Ganar medallas en dos pruebas diferentes de lanzamientos fue algo excepcional incluso en tiempos en los que la especialización no era tan alta como en la actualidad. Por eso tienen especial mérito los logros de Jorinde Van Klinken. La neerlandesa ya había conseguido sendas medallas de plata hace dos años en las finales de peso y de disco. El lunes había vuelto a terminar segunda en la exigente modalidad que consiste en enviar lo más lejos posible la pesada esfera metálica. Parecía abonada a la plata, metal que también había conseguido el año pasado en la final de los mundiales de disco, su prueba favorita.
Por eso, aunque había terminado contenta, compartiendo alegría con su compatriota Jessica Shilder, ganadora de la pruena, quería más. El viernes saltó a la pista con reflejos dorados en su rostro. Un detalle estético que era toda una declaración de intenciones. Esta vez la plata ya no era suficiente. Iba a cpmpletar ese maquillaje con una medalla a juego. Un oro deseado y codiciado que ganó con un primer lanzamiento inalcanzable para sus rivales, logrado a base de potencia y de versatilidad por una atleta capaz de competir con las más grandes en el lanzamiento de peso que, por fin, había sido la mejor de todas en el de disco.

800 metros femenino: La prueba reina

La caída de Audrey Werro en semifinales había estado a punto de arruinar la carrera más esperada. La que debía enfrentarla a Keely Hodgkinson y Femke Bol. Su recalificación junto a la otra víctima del incidente, la lituana Galvydyte, elevó a diez el número de participantes en la final femenina de los 800 metros.

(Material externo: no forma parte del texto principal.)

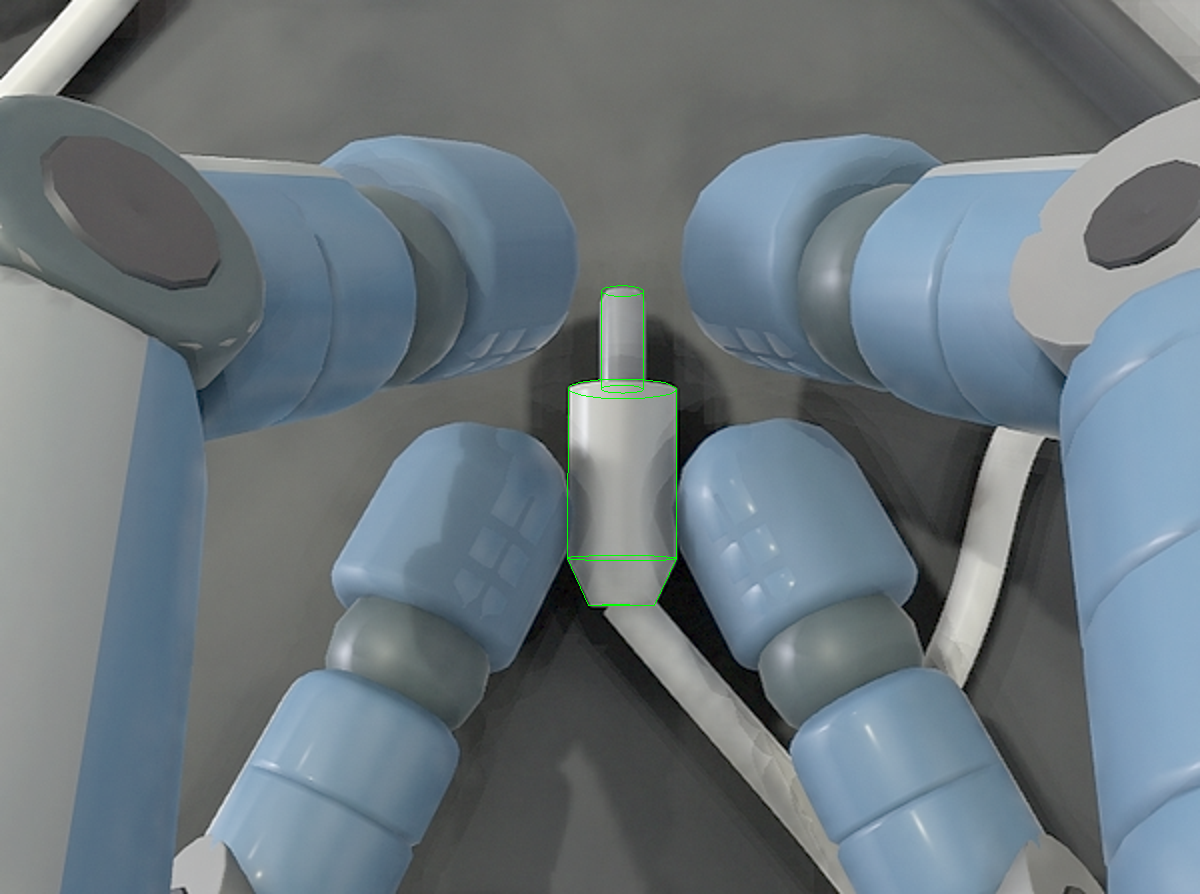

Fue una decisión controvertida desde el punto de vista deportivo pero que indudablemente fue la mejor posible en lo que respecta al espectáculo.
La atleta suiza se encargó de justificarla protagonizando una actuación colosal. Werro dejó a un lado toda cautela y salió a por todas desde el primer metro. Partiendo desde la calle más exterior cruzó la pista decidida rumbo a la calle libre para situarse en cabeza pese al empeño de Hodgkinson por tomar el mando. Tras ellas se situó de inmediato Bol con la lógica prudencia de quien se enfrenta por primera vez a una final en una distancia que dobla a la que dominaba hasta ahora.
Una vez en cabeza, Werro no dejó de tirar con tanta fuerza como valentía. La apuesta era arriesgada y se basaba en esperar que el desgaste al que sometía a sus rivales fuese superior al que ella misma estaba sufriendo.
El toque de campana llegó recién superados los cincuenta y seis segundos. Ese ritmo exigente apenas decayó en la vuelta final.
A falta de doscientos metros las tres seguían avanzando en el mismo orden.
Werro abriendo la marcha, dispuesta a mantener el liderato hasta el final.
Hodgkinson pegada a ella, pensando en cómo y dónde superarla antes de la llegada.
Bol siguiéndolas de cerca con su correr fácil, admirando a sus nuevas rivales, consciente de que todavía no puede ganarlas.
En la última recta, Hodgkinson forzó hasta el límite y tal vez incluso más allá.
No fue suficiente.
Werro resistió imperturbable. Ganó y estableció además un nuevo récord de los campeonatos.
Después de las polémicas previas, la final que consiguió llenar las tribunas del Alexander Stadium respondió a las expectativas y se confirmó como la prueba reina del campeonato.